On Wednesday, he symbolically vetoed a constitutional amendment that would ban same-sex marriage. Dayton called the amendment mean-spirited, divisive, un-Minnesotan and un-American, but he admitted his veto will do nothing to prevent it from going on the 2012 ballot. He said the amendment may be the only accomplishment that GOP lawmakers have to show for the 2011 session.

Several Republican senators, includuing Roger Chamberlain of Lino Lakes, took issue with Dayton's comments.

"I'm a father and a husband," Chamberlain said. "I till my own garden. I pull my own weeds. My truck is 10 years old, and it needs new tires. I volunteer at the church. That is not extreme."

Chamberlain and seven other first-term Republican senators held a news conference to react to Dayton's comments. They talked about their lives outside of the Capitol, why they ran for office and their key priorities. Their top issue is erasing the state's $5 billion projected budget deficit by holding the line on government spending.

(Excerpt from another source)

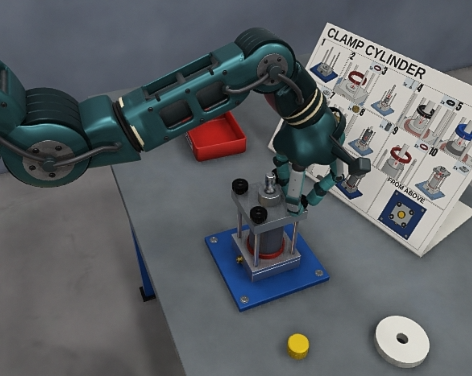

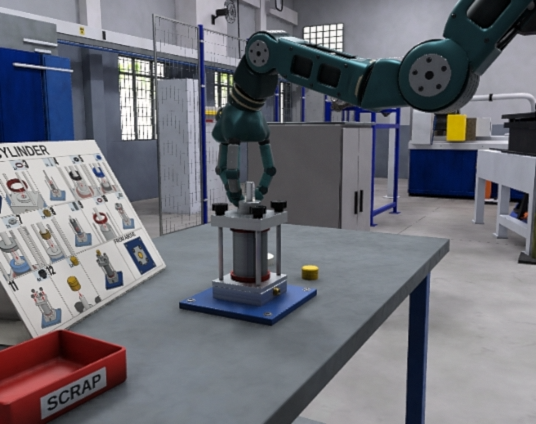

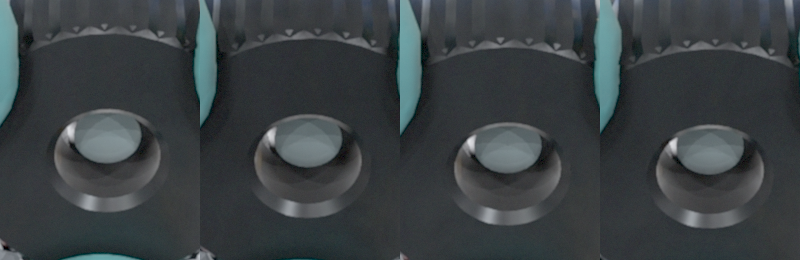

Sen. Ben Kruse of Brooklyn Park said the Republican budget plan actually increases state spending over the current two-year budget.

"We have put together a full and balanced budget. We have helped Minnesota keep its government within its means," said Kruse. "We will not spend more than the revenue that we bring in, just like Minnesota families can't spend more than what they bring in. That's why we're here, and that's anything but unreasonable."

This year's crop of Republican newcomers has considerable influence in both the House and Senate. They make up more than half of the Republican majority in the Senate and nearly half in the House. That means freshman lawmakers will have a big say about whether GOP legislative leaders can cut a budget deal with Dayton in time to avoid a government shutdown on July 1.

The governor held a private meeting with his cabinet Wednesday to plan for such a shutdown. Management and Budget Commissioner Jim Schowalter says attorneys for the state will go to a judge next month to determine which state services are essential. He said state agencies will also try to identify which services have to continue if a shutdown occurs.

"It's an extraordinarily quick way to make people very somber, confused and frustrated," Schowalter said. "It takes us away from what we want to be doing, which is thinking about how to get us a budget that works."